Von Zwergentod, Zwergenaufstand und anderen Größenproblemen
Eine Woche Elbsandsteingebirge mit 4 Familien, Kindern in allen Altersgruppen und auch sonst gemischten Interessen macht bei guter Organisation, langfristigen Absprachen mit den Ehefrauen und beständigem Wetter 2,5 Klettertage und einen Höhlentag.
Unser Domizil befand sich – wie in den letzten Jahren auch – am Elbufer zwischen Festung und Lilienstein. Nach dem es bisher aus verschiedenen Gründe nicht geklappt hatte, sollte sie in diesem Jahr endlich fallen: die Liliensteinnadel.
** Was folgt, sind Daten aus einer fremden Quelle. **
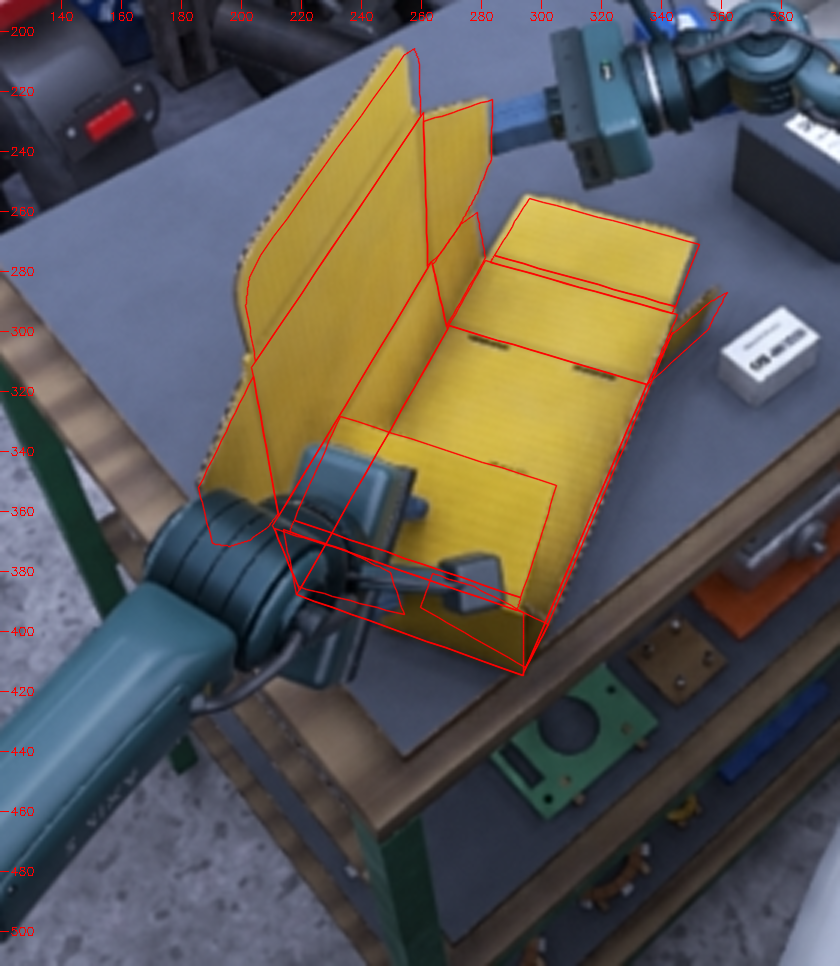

Und so kam es, dass die gemeinsame Wanderung am ersten Nachmittag
eine große Gruppe mit vielen Kindern auf den Lilienstein und eine kleine Gruppe aus drei Herren an den Einstieg der namensverwanden Nadel führte. Kurz vor Abreise hatte ein Blick auf Teufelsturm.de einen neuen Weg offenbart: Relax. Eine gängige VIIa sollte das sein, mit den Hauptschwierigkeiten genau an den beiden Ringen, so dass diese gut gesichert überwunden werden könnten, so hieß es in den Kommentaren. Am Wandfuß hatten wir Plan A & B schnell gefasst. Bei der Umsetzung von Plan A erwies sich, dass die Größenangabe des Erstbegehers hin- und wieder eine nützliche Zusatzinformation bereitstellen würde. So sehr sich Roland im Vorstieg auch reckte und streckte, die Hauptschwierigkeiten von Relax mussten für uns als ungesichert gelten. Plan B sah in diesem Fall das Ausweichen in den Talweg (V) vor. Dann lag aber eine andere logische Linie zum Gipfel näher. Mit Nachholen an einem Felsblock gelangten wir über sichtbar begangene Tritte durch überwiegend IIIer Gelände alle zum Gipfel der Nadel – nicht ohne, dass sich die Nachsteiger den Spaß machten, den unerreichbaren Ring kurz anzutippen. Manchmal ist es eben doch eine Frage der Größe und nicht der Technik.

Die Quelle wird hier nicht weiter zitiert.